魂玉回过神来,发现自己已然置身于一座简朴的农家后院,举目四顾,方才的木屋犹在,如影随形的萧玄却是不见了踪影,沉默如水的蓝衣女子安静地坐于对面,苍白的石桌之上,一副残局陈列眼前,棋盘方寸之间煞气翻涌,似是要随时铮然而出,血染大地。
“前辈,我那大哥……”魂玉有些慌张的问,却见面前的女子抬手止住了话语。
“放心,他没事。”一滴晶莹的水珠在凝的苍白指间轻盈流转,闪烁着奇异的光彩,“小家伙,可认得这是何物?”凝微笑着问。
“恕晚辈愚钝,我……并不知晓,还望凝前辈明示。”魂玉疑惑地望着那滴似曾相识的水珠良久,却终究未能想起它的由来。
仿佛早有预料,凝璀然一笑,“这是小幽,带给我的礼物,一滴,饱含人世真情的,眼泪。”

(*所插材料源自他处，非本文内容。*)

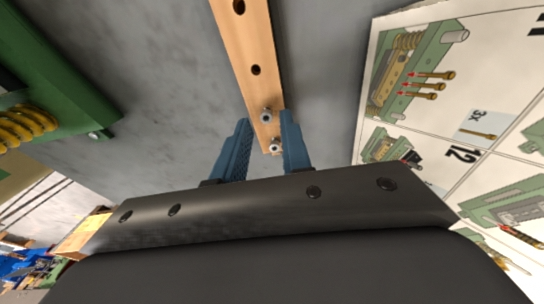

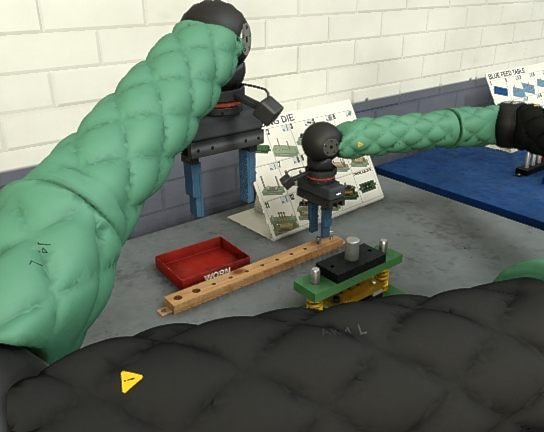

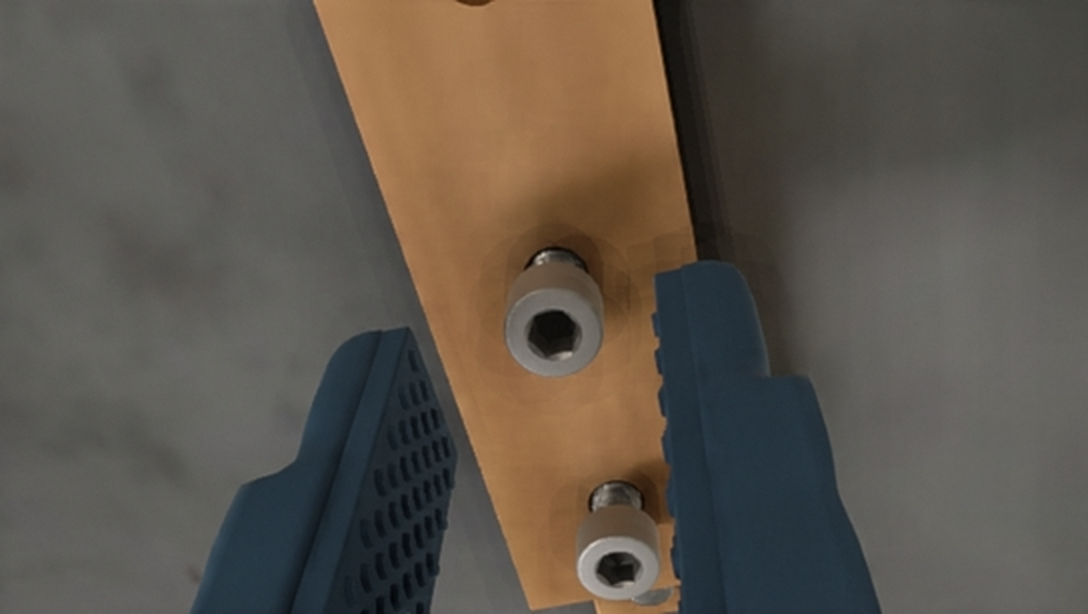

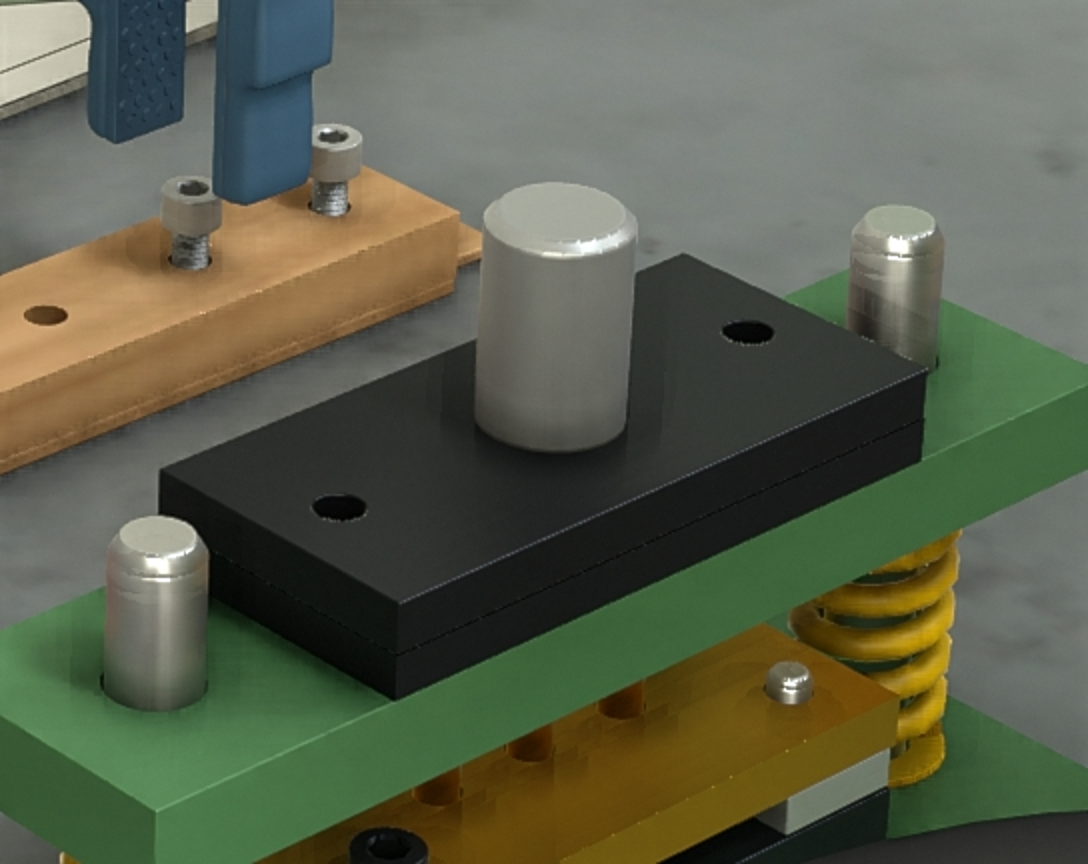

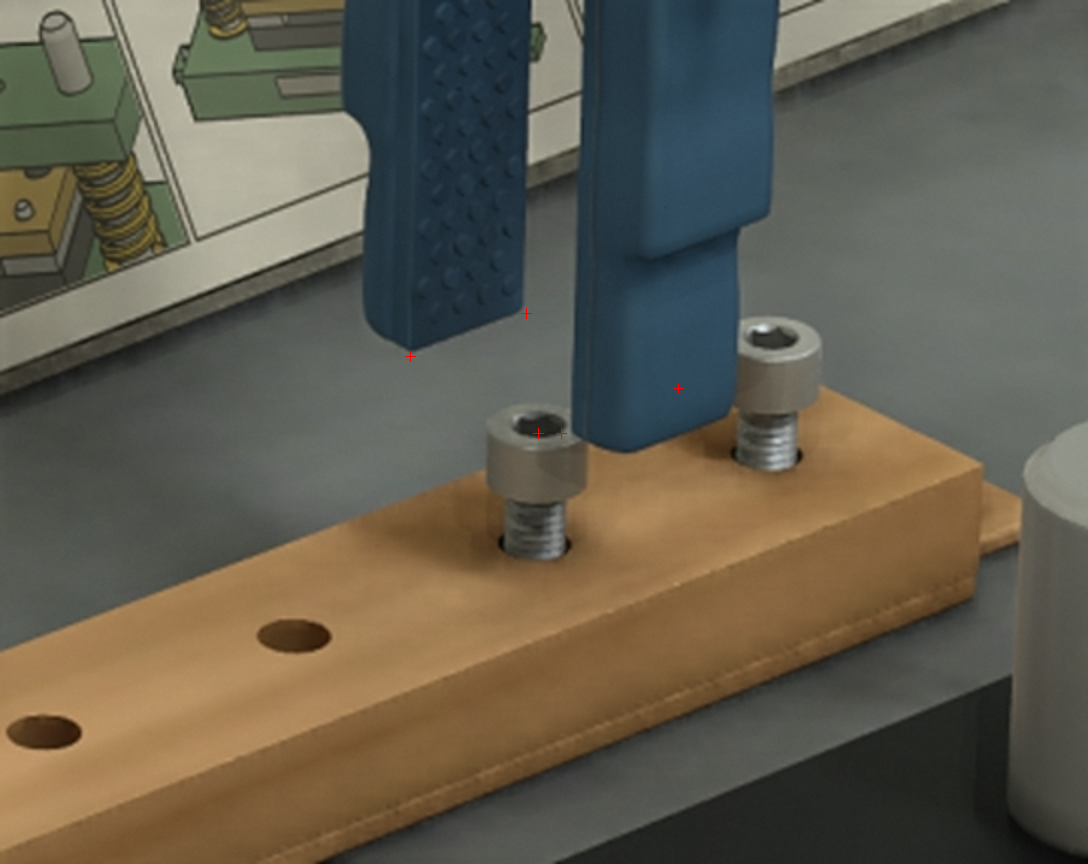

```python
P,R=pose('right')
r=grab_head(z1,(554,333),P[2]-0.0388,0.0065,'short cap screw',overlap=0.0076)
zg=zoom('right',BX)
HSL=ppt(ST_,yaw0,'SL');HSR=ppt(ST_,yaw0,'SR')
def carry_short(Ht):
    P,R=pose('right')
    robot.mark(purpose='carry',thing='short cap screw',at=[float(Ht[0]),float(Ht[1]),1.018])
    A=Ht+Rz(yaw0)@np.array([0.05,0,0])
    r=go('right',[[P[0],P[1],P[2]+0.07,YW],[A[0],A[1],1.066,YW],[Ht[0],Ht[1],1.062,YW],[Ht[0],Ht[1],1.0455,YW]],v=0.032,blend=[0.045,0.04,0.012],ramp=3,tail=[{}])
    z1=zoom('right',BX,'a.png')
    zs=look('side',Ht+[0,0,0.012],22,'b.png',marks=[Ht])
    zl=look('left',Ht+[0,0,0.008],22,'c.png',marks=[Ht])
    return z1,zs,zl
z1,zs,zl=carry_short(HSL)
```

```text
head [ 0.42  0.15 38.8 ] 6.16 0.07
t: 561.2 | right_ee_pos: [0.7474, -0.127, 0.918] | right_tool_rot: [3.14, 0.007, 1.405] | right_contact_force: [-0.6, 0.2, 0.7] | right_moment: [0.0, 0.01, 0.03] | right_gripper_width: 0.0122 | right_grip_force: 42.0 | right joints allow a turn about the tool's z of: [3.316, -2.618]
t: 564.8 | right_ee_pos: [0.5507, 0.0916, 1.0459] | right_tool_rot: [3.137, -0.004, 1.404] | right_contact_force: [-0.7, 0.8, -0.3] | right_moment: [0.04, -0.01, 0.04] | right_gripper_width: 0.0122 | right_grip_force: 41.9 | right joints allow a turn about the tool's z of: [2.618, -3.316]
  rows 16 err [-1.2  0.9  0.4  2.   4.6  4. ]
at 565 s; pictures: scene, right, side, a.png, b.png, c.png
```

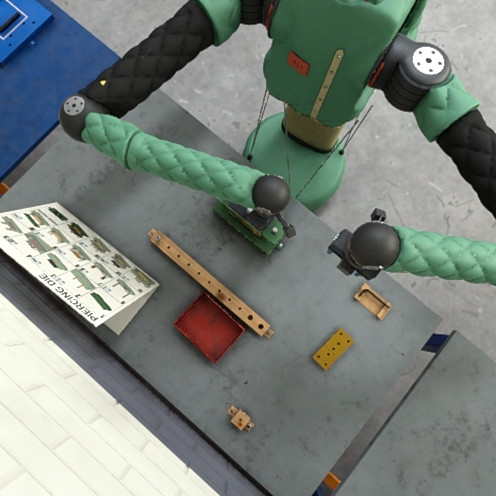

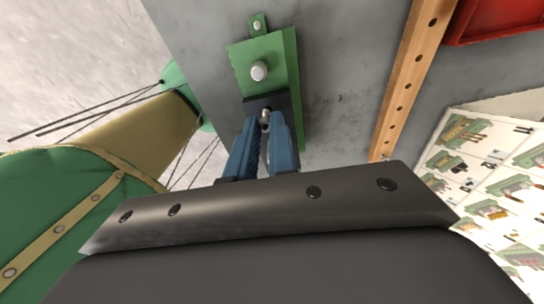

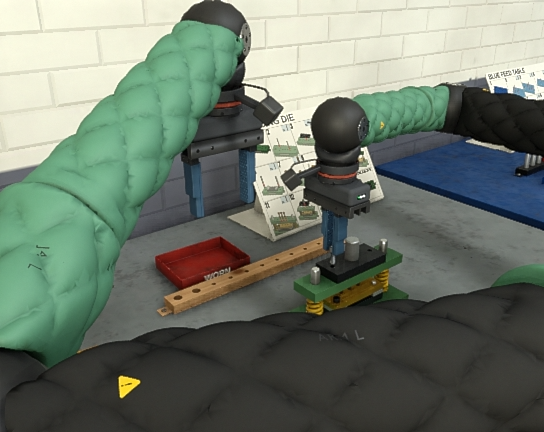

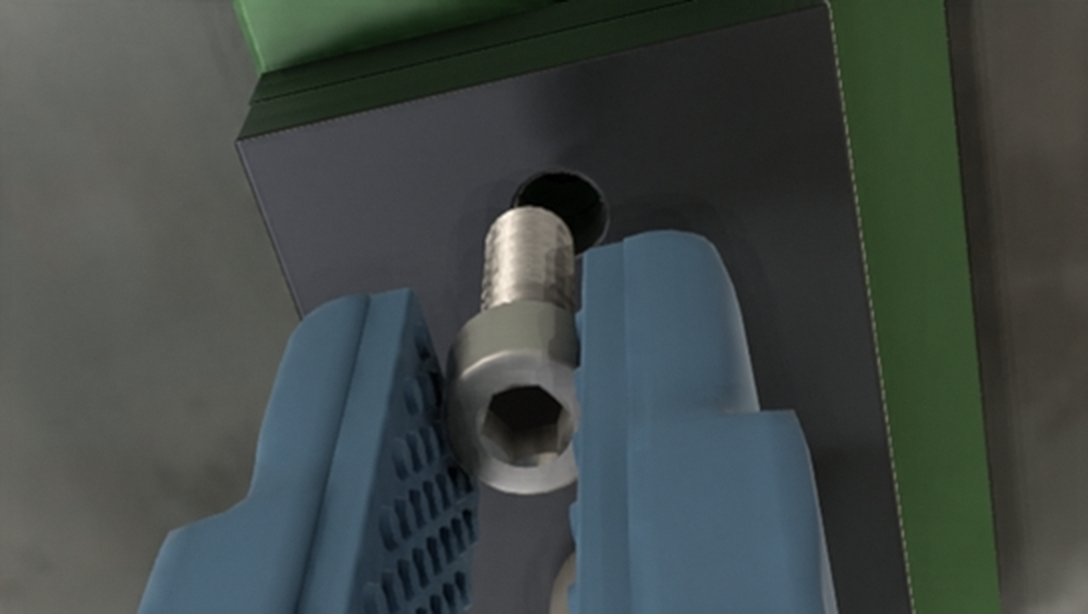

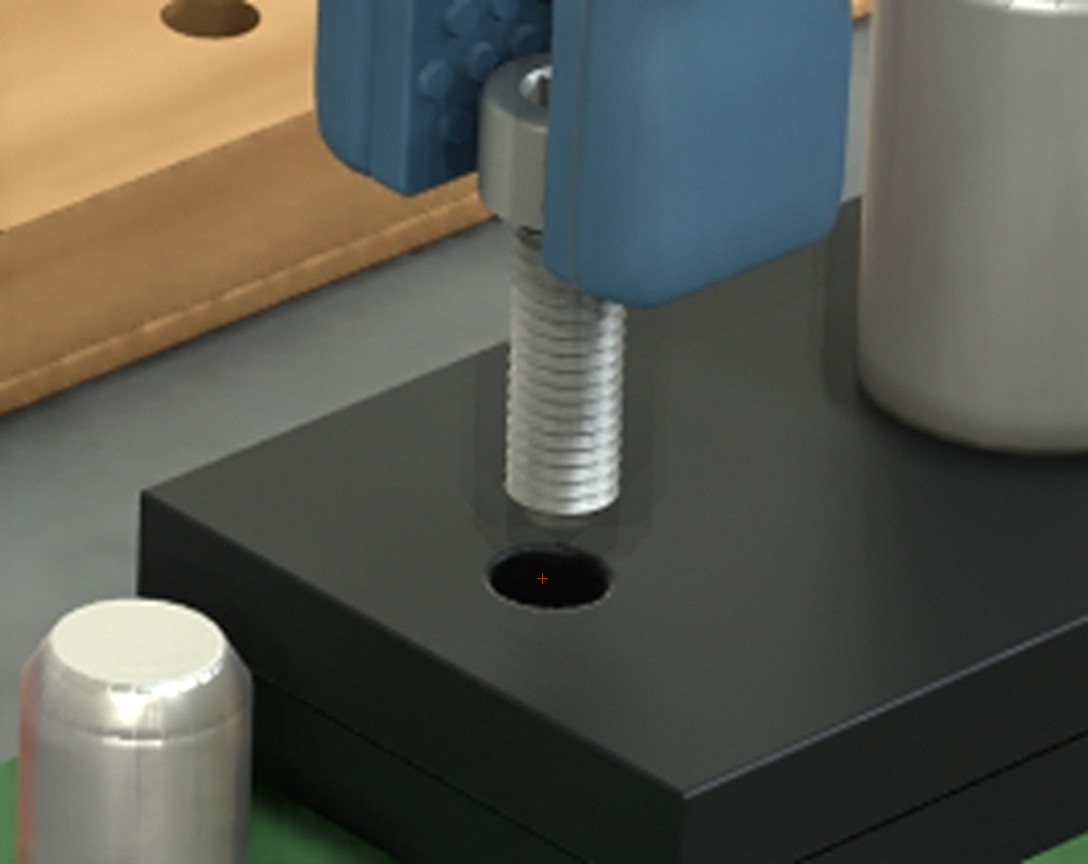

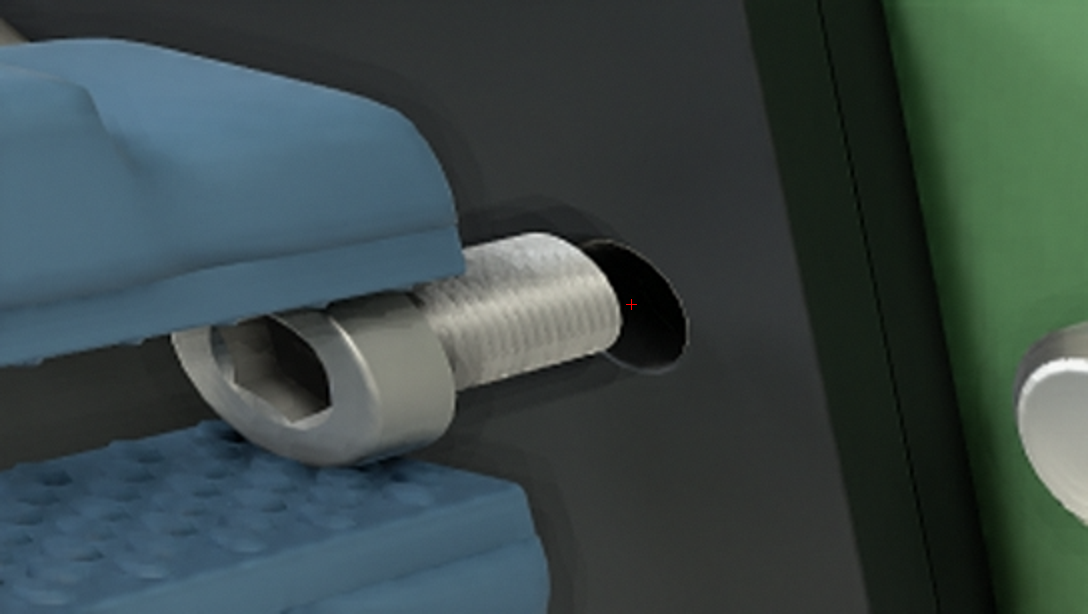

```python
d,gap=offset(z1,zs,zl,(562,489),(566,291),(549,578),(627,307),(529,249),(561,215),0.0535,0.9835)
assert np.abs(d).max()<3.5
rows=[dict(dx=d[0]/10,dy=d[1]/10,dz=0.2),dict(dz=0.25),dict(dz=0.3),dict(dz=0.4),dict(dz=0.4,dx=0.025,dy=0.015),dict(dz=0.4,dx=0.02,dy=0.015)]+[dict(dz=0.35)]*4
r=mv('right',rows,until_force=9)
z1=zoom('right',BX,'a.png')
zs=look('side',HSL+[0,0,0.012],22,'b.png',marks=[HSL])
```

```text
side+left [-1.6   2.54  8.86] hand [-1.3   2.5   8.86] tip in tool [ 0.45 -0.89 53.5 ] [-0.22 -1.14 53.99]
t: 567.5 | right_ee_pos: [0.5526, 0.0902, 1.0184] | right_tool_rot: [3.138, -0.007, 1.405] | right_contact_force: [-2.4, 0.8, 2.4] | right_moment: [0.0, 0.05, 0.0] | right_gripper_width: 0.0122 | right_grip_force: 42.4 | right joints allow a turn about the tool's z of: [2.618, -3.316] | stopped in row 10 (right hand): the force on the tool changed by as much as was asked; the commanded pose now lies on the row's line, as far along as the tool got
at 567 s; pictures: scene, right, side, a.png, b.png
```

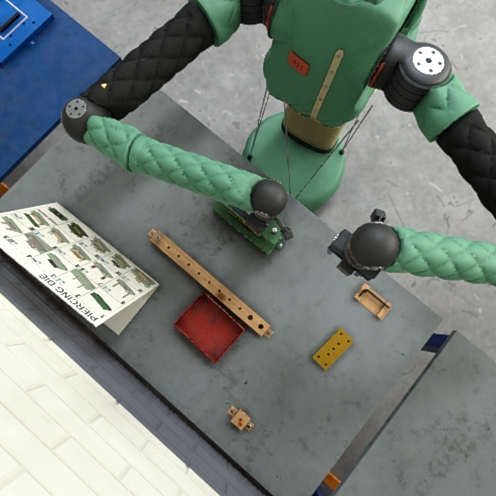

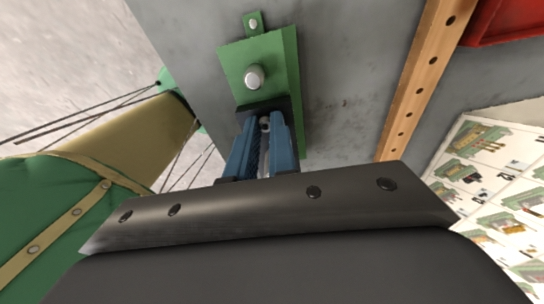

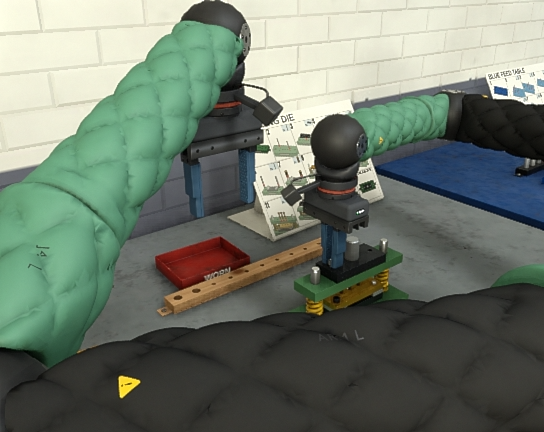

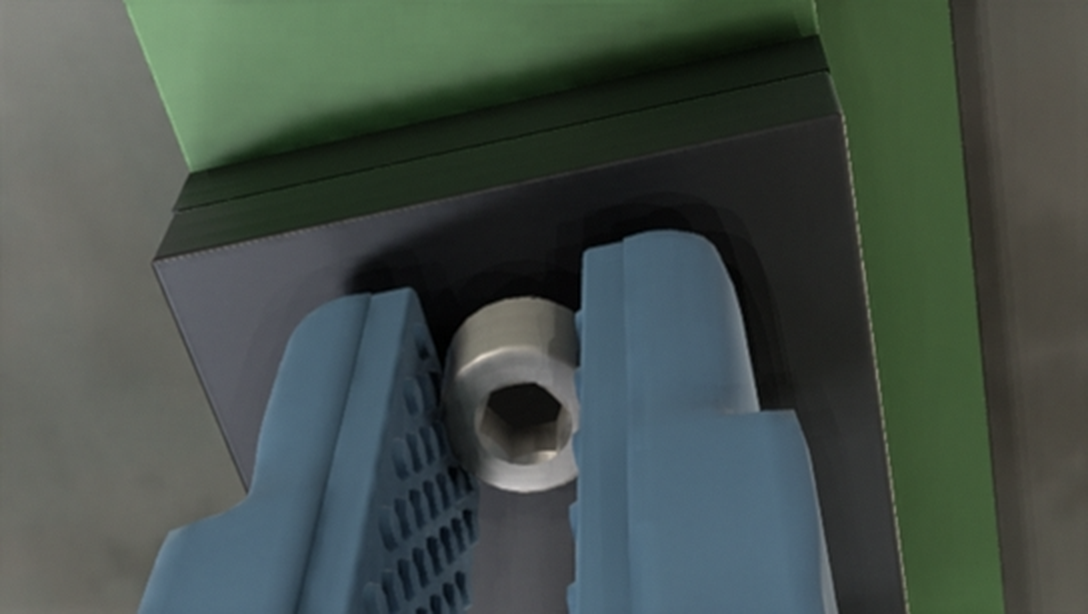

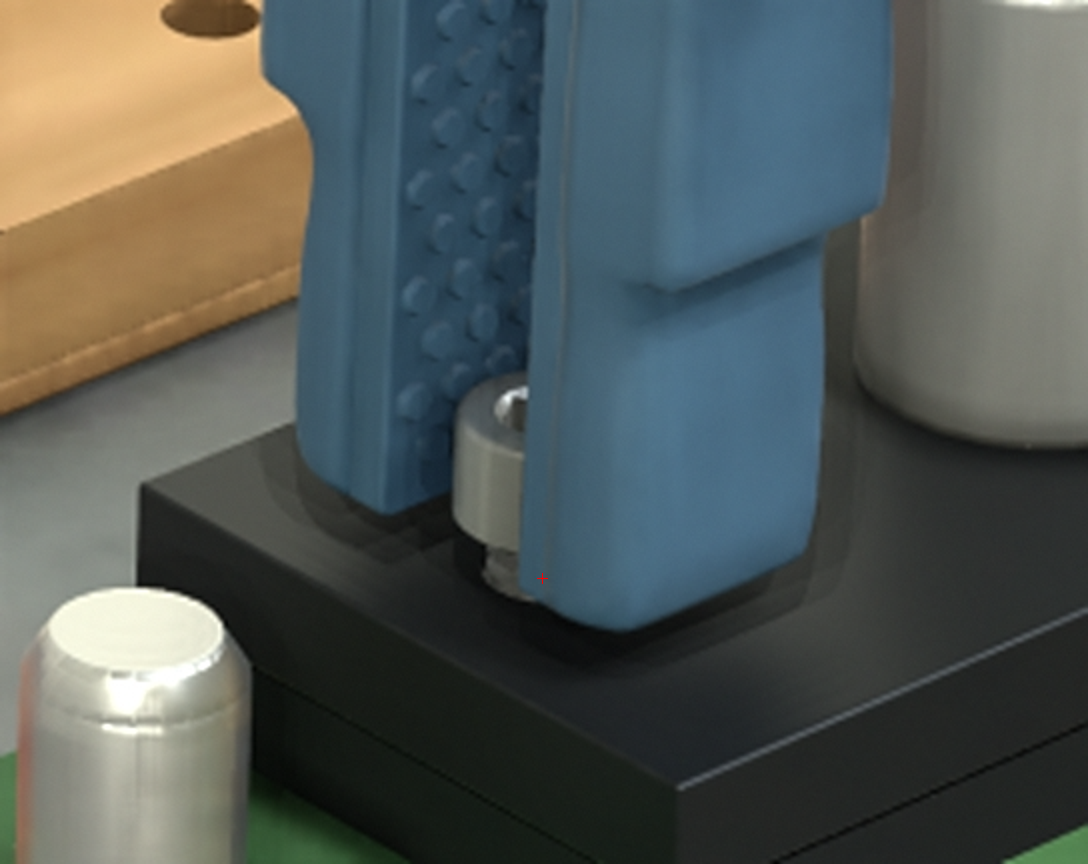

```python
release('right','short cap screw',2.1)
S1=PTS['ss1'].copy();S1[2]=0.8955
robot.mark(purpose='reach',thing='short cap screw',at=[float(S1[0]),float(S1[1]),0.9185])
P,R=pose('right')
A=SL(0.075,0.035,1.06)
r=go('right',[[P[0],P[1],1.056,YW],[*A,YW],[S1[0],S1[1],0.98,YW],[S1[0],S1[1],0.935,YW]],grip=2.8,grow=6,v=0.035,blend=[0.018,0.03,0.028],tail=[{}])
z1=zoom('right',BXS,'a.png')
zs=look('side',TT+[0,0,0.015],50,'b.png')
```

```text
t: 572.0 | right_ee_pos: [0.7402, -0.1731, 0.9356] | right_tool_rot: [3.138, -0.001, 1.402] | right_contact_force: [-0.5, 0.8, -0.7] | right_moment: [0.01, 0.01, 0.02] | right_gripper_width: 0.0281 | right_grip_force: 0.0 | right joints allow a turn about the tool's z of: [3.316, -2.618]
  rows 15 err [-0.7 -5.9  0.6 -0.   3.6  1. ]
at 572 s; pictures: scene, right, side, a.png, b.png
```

她深深地望着魂玉,“你,是我看不透的人,小家伙,有趣……”说着,玉手一指桌上残局,微笑道:“这是,他留下的,困扰了我千年万年;如今,看你是否能为我,将它了结。”
魂玉一颤,黑海上的一幕猛然闪过脑海,那是她为他留下的一滴眼泪,本以为就此随风消散,未曾想竟是被那九幽风炎收了回去,当作稀罕物件献给了面前女子,一时间不知所措。
“前辈……”魂玉讷讷地说着,似是羞恼,却更像是对自身的怀疑与迷茫。
“他,曾经告诉过我,或许,你我追寻的答案,就在这小小的方寸之间,何不来试上一试?”凝微笑着一指棋盘,黑白二子闪烁着慑人的寒光,仿佛已然整装待发,在这片苍莽的天地间成为了唯二的色彩。
魂玉沉默良久,风静云止,帝境灵魂的能量源源不断地氤氲流转,包裹着葱白如玉的手指轻轻执起漆黑如墨的玉子,在凝惊异的目光中缓缓落入棋盘偏僻的一角,微微一笑,“答案,不是早已知晓了么?你我,俱是这天道手中的小小棋子罢了……”
凝伸在半空中的手一颤,良久,终是缓缓落下白子,“真是个,不坦诚的孩子呢。”